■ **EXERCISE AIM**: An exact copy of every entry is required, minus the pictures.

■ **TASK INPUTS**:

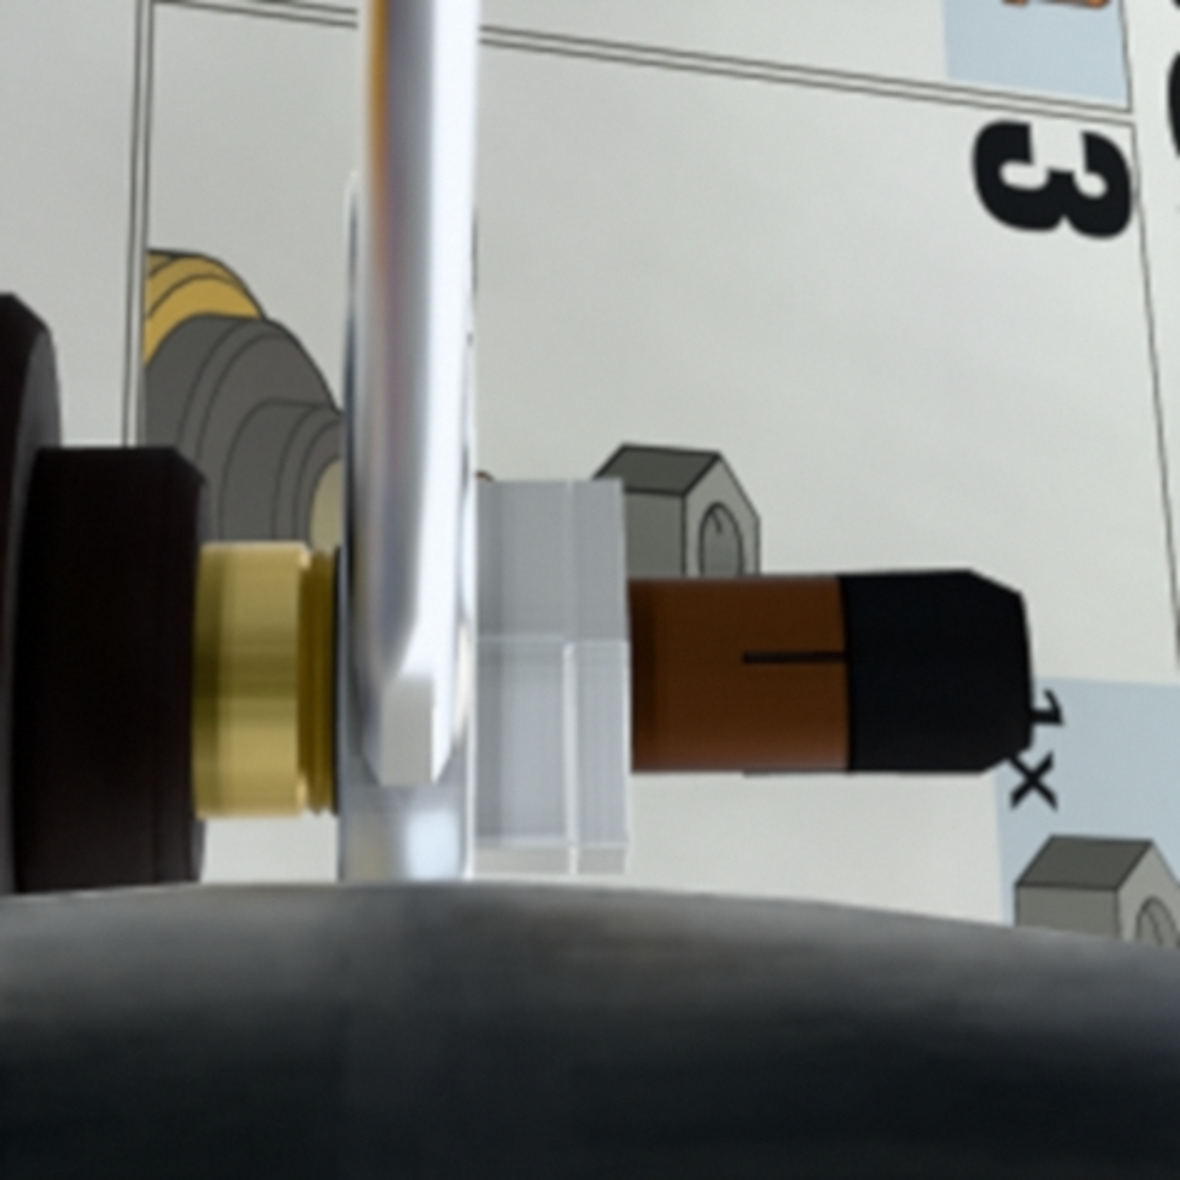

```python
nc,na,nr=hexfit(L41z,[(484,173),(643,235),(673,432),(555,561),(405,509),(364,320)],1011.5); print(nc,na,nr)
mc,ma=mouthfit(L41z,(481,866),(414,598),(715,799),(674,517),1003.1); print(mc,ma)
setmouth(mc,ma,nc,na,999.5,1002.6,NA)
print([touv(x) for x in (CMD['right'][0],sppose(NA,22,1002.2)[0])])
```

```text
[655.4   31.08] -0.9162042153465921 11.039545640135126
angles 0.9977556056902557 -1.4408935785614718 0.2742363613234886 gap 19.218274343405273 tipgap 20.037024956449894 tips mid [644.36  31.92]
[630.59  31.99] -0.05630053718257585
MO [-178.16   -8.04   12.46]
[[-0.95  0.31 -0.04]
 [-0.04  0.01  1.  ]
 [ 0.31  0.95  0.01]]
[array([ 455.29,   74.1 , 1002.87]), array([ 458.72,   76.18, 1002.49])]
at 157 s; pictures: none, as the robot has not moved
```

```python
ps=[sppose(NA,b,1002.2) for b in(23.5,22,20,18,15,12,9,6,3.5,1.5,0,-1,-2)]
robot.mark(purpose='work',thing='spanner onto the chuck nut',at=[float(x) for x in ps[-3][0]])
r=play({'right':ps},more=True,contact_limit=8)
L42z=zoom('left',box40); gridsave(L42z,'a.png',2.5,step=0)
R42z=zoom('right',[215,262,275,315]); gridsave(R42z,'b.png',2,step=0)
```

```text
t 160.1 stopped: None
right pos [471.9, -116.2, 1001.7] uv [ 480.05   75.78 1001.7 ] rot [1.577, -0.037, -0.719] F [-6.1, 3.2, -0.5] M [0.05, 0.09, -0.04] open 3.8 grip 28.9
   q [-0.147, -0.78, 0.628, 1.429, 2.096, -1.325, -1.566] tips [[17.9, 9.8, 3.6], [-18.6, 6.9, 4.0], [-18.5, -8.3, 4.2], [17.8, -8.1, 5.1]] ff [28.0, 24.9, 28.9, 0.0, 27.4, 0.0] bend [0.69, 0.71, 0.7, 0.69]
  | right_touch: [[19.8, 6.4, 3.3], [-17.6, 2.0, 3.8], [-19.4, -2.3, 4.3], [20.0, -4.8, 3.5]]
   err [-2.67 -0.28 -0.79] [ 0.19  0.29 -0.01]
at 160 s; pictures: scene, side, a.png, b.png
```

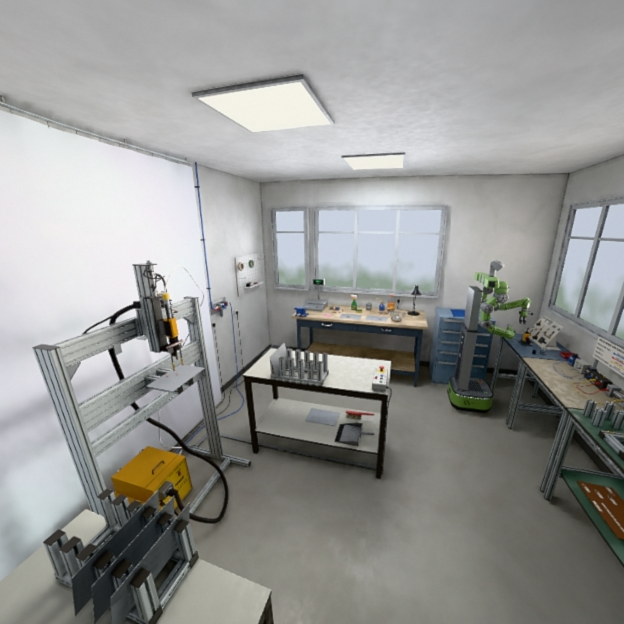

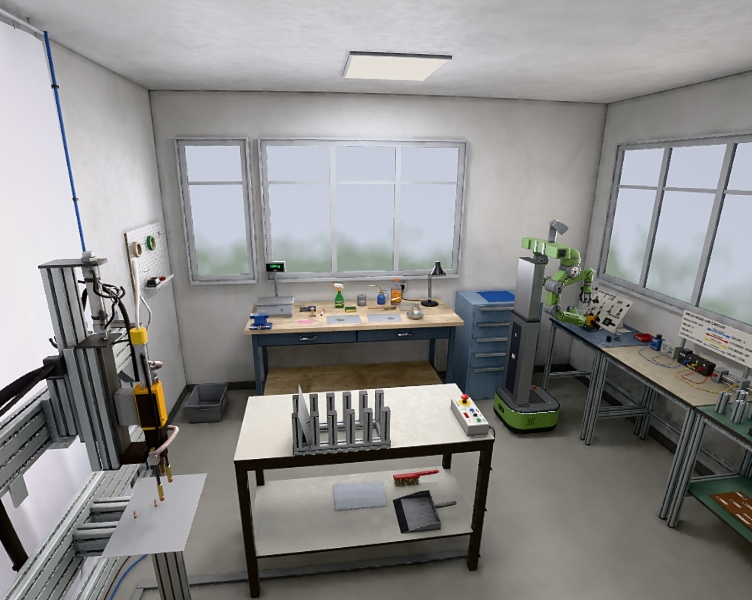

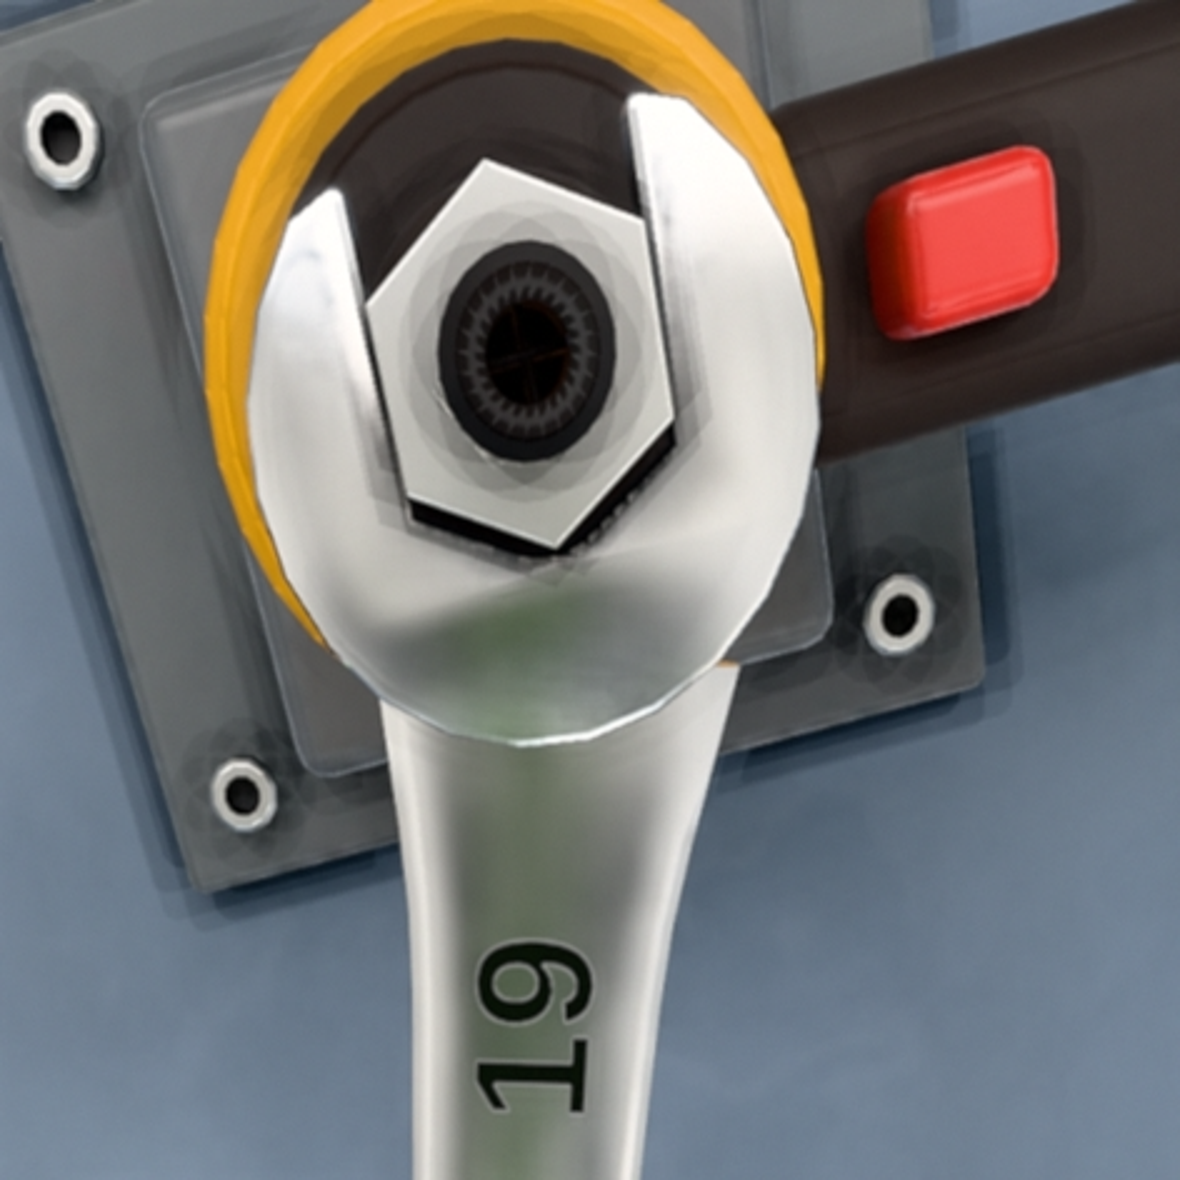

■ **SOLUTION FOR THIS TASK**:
```python
nc,na,nr=hexfit(L41z,[(484,173),(643,235),(673,432),(555,561),(405,509),(364,320)],1011.5); print(nc,na,nr)
mc,ma=mouthfit(L41z,(481,866),(414,598),(715,799),(674,517),1003.1); print(mc,ma)
setmouth(mc,ma,nc,na,999.5,1002.6,NA)
print([touv(x) for x in (CMD['right'][0],sppose(NA,22,1002.2)[0])])
```

```text
[655.4   31.08] -0.9162042153465921 11.039545640135126
angles 0.9977556056902557 -1.4408935785614718 0.2742363613234886 gap 19.218274343405273 tipgap 20.037024956449894 tips mid [644.36  31.92]
[630.59  31.99] -0.05630053718257585
MO [-178.16   -8.04   12.46]
[[-0.95  0.31 -0.04]
 [-0.04  0.01  1.  ]
 [ 0.31  0.95  0.01]]
[array([ 455.29,   74.1 , 1002.87]), array([ 458.72,   76.18, 1002.49])]
at 157 s; pictures: none, as the robot has not moved
```

```python
ps=[sppose(NA,b,1002.2) for b in(23.5,22,20,18,15,12,9,6,3.5,1.5,0,-1,-2)]
robot.mark(purpose='work',thing='spanner onto the chuck nut',at=[float(x) for x in ps[-3][0]])
r=play({'right':ps},more=True,contact_limit=8)
L42z=zoom('left',box40); gridsave(L42z,'a.png',2.5,step=0)
R42z=zoom('right',[215,262,275,315]); gridsave(R42z,'b.png',2,step=0)
```

```text
t 160.1 stopped: None
right pos [471.9, -116.2, 1001.7] uv [ 480.05   75.78 1001.7 ] rot [1.577, -0.037, -0.719] F [-6.1, 3.2, -0.5] M [0.05, 0.09, -0.04] open 3.8 grip 28.9
   q [-0.147, -0.78, 0.628, 1.429, 2.096, -1.325, -1.566] tips [[17.9, 9.8, 3.6], [-18.6, 6.9, 4.0], [-18.5, -8.3, 4.2], [17.8, -8.1, 5.1]] ff [28.0, 24.9, 28.9, 0.0, 27.4, 0.0] bend [0.69, 0.71, 0.7, 0.69]
  | right_touch: [[19.8, 6.4, 3.3], [-17.6, 2.0, 3.8], [-19.4, -2.3, 4.3], [20.0, -4.8, 3.5]]
   err [-2.67 -0.28 -0.79] [ 0.19  0.29 -0.01]
at 160 s; pictures: scene, side, a.png, b.png
```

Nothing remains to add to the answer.